秋葉原の多国籍・無国籍のダイニングバー「Journey×Journey」。独立開業までの過程とオープン後の日々を綴る、山本ジャーニーの営業日報。

J×Jの冒険-2015年4月㉒「シーズンドライス」後編-  

初期の段階におけるランチメニューは2種類。一つは「カオマンガイ」で固定、もう一つは「シーズンドライス」とし、こちらを日替わりとする。
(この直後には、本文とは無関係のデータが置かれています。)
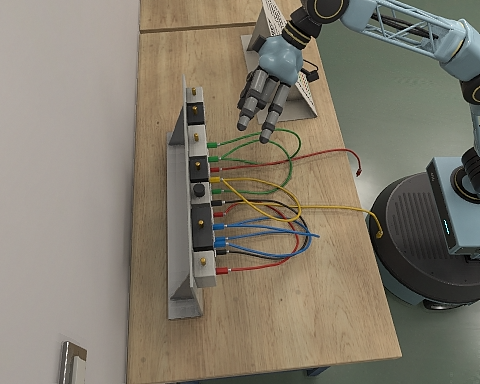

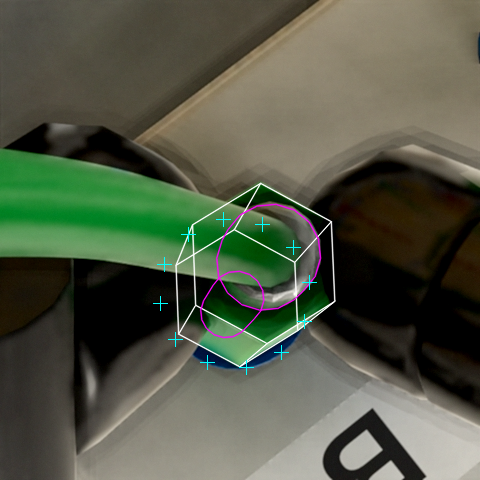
シーズンドライスというのは平たく言えば「炊き込みご飯」、例えばその日のメニューがバターチキンカレーであればそのテイストでご飯を炊き上げ、上にバターチキンカレーを乗せ、ガパオであればガパオを作る調味料でご飯を炊き、上にガパオ炒めを乗せる、そういう案配だ。

バターチキンカレーはバターチキンカレーとして提供し、ガパオライスはガパオライスとして提供すればいいものの、何故わざわざ手間のかかるようなことをしたか。

一つ目としては前回の記事にも書いたように「ラインナップを増やすため」。当時のスキームではトムヤムクンというスープを出すことはできない、でもトムヤムクンテイストのご飯を作ることはできるし、その上にトムヤムクンテイストで味付けした炒め物を乗せることはできる。それをありとするならば、バリエーションは飛躍する。「シーズンドライスのトムヤムクン味です」、「シーズンドライスの~味です」、というオリジナルのパッケージにくるんでしまえば、ある程度、地平線を広げることができる。

もう一つは、「正統派と差別化するため」。例えばスペイン料理屋からすれば僕がランチで出すパエリアははっきり言って、きっちりまがい物になる。かと言って、パエリアではなく「パエリア風」と婉曲的に表現するのにも前向きな気持ちになれない。極論、ほとんど全てが「~風」なのだ。そのほとんど全ての曖昧に対して、ほとんど全てに律儀になるのも億劫だ。であれば初めから、前提と念頭を置き換えたほうがいい。シーズンドライスというのは積極的なペネトレイトでありながら、同時に開き直ったリスクヘッジでもある。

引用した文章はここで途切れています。